I recently spent a quiet Saturday night in catching up with a friend on Skype who was complaining about how expensive having a social life was in London. I half jokingly said "at least that's not a problem I have to contend with living with my parents in Dorset" (where a rare sheep breed is more common a sighting than a young person!)
"Silver linings!" She said!
You either have to laugh or cry, and I chose the former.

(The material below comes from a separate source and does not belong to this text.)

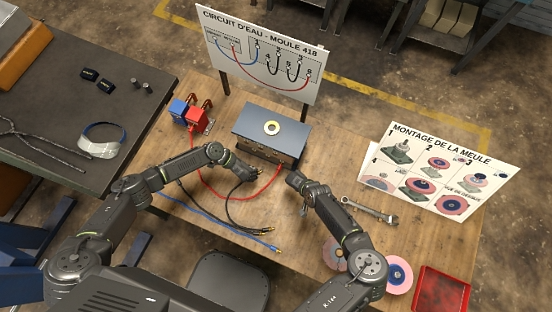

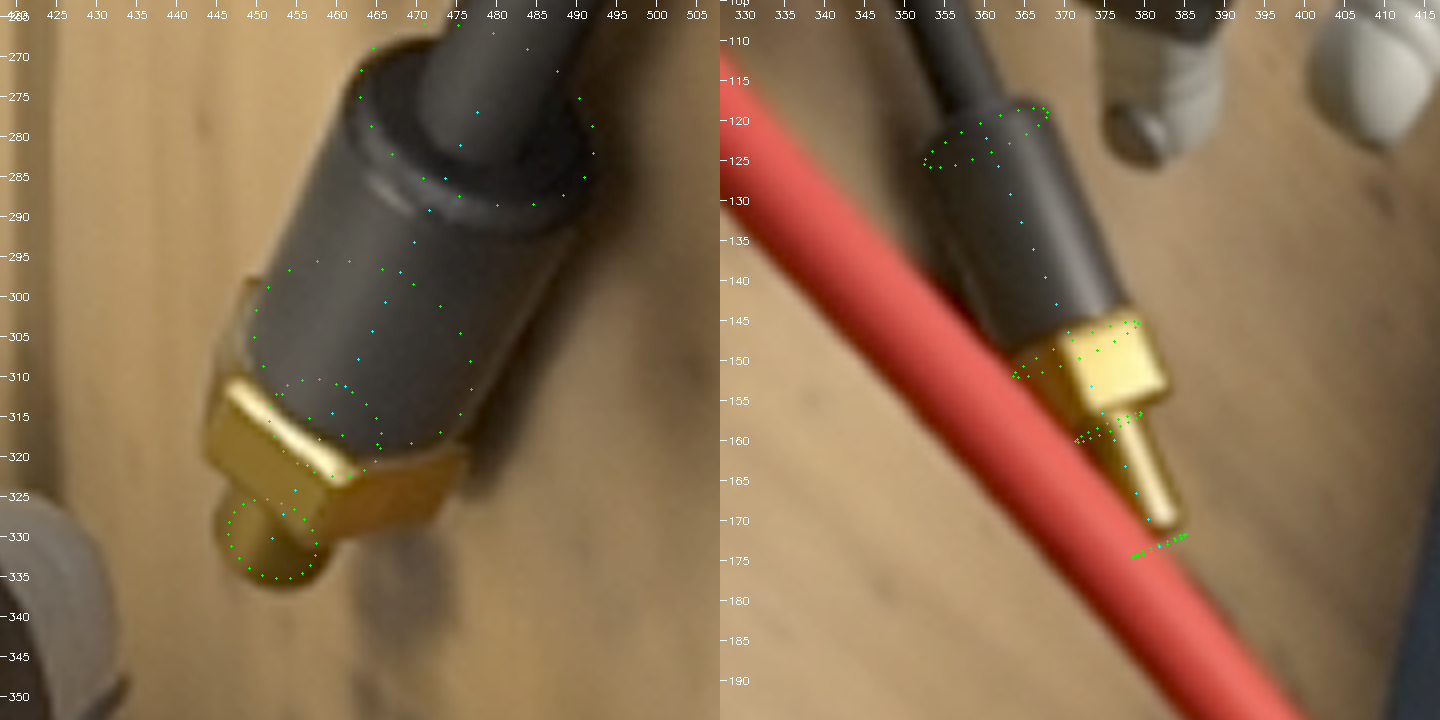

When I lost a job on health grounds over a year ago, I knew that there would be a silver lining somewhere, and I made it my mission to go and hunt it out, to make it as thick and silvery as possible. It took a while, but I found it!
Suffice to say, I believe in silver linings, just like Pat in Matthew Quick's The Silver Linings Playbook (the #spooniebookclub read this month). As a book, it was everything I needed it to be: escapism, a quick and easy read, thought-provoking and heart-warming.
A someone embarking on a physio programme and with a body that feels like it has run a marathon when its just strolled to the post box, I found this particular line very reassuring:
"it hurts to look at the clouds but it also helps, like most things that cause pain"
With pain as one of my symptoms, it is helpful to redefine pain sometimes. Especially as I am trying to exercise, where some pain is normal!
But the biggest impression the book left me with was the impact of illness on parents. I have never really talked about it much, although I am aware that my situation has caused significant stress, worry and changed my parents lifestyle. Reading Silver Linings Playbook, and the anguish of Pat's mother, the effort she goes to support him and the drain he causes her as well as the whole family really caught me. It was not so much a surprise - I was aware of the impact in my own family - but it really brought it home.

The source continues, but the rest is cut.